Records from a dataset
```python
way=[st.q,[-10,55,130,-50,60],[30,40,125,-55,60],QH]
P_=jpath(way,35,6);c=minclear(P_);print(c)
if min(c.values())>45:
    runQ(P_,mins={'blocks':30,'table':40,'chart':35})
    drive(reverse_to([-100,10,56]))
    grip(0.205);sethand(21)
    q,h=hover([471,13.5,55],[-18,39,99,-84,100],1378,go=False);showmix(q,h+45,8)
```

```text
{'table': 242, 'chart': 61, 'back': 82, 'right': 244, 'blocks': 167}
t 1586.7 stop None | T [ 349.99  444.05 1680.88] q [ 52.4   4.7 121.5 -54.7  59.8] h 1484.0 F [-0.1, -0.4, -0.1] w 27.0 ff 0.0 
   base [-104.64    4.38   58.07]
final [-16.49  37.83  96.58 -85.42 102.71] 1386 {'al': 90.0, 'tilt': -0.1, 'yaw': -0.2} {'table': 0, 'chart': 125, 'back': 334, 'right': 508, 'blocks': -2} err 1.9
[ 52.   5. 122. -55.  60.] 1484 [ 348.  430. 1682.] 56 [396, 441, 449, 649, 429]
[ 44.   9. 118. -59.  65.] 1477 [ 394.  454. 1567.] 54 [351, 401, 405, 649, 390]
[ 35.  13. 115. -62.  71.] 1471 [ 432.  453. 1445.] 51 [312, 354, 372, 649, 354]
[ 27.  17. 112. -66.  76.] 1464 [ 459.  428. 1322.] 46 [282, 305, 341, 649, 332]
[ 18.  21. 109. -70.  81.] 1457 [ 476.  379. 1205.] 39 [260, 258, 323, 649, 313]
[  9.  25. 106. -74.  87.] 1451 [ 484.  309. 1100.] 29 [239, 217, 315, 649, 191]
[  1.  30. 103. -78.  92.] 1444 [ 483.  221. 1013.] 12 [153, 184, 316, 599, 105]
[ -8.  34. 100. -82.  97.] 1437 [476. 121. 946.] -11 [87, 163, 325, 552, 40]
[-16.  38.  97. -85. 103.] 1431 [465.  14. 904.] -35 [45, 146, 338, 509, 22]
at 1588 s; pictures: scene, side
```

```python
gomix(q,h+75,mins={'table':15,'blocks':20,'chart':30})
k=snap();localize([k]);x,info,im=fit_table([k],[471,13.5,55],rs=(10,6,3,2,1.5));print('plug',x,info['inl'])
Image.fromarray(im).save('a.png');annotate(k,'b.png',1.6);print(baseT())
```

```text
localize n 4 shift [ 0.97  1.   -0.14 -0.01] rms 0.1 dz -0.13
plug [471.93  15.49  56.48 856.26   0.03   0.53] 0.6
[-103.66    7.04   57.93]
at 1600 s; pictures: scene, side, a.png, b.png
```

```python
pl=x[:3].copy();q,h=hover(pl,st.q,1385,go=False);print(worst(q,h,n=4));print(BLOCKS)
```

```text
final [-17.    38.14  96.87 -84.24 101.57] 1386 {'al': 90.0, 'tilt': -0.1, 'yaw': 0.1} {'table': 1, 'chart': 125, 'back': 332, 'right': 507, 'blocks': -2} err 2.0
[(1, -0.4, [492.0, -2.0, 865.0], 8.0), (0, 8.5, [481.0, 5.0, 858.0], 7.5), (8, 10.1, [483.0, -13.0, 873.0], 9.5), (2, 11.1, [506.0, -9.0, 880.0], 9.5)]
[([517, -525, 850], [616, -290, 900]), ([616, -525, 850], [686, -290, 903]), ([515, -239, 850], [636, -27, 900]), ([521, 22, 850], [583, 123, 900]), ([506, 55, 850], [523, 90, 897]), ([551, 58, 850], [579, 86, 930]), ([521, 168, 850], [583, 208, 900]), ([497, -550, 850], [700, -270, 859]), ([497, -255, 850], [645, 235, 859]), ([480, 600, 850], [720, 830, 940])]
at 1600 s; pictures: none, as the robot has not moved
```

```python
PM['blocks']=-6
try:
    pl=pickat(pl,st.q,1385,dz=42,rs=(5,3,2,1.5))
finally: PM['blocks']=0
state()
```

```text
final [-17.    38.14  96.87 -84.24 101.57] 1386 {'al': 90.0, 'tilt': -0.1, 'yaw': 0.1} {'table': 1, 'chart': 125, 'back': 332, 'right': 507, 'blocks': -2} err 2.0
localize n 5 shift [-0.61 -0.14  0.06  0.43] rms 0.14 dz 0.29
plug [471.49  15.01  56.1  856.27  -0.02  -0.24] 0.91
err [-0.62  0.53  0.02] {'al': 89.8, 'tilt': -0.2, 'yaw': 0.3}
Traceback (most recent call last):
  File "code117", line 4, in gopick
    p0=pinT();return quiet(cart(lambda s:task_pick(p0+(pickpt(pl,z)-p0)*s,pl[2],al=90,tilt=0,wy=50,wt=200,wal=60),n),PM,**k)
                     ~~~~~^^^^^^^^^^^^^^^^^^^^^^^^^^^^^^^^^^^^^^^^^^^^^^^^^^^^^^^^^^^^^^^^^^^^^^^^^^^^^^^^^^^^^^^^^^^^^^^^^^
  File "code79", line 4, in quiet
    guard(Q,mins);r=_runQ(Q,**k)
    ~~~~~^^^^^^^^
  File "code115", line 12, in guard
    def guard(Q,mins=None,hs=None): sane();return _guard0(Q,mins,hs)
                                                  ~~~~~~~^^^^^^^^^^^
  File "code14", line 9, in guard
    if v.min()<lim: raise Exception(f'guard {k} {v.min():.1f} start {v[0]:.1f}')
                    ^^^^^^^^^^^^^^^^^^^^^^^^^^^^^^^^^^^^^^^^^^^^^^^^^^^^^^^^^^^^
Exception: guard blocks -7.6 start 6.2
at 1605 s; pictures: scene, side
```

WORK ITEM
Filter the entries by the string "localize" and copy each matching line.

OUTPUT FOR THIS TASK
k=snap();localize([k]);x,info,im=fit_table([k],[471,13.5,55],rs=(10,6,3,2,1.5));print('plug',x,info['inl'])
localize n 4 shift [ 0.97  1.   -0.14 -0.01] rms 0.1 dz -0.13
localize n 5 shift [-0.61 -0.14  0.06  0.43] rms 0.14 dz 0.29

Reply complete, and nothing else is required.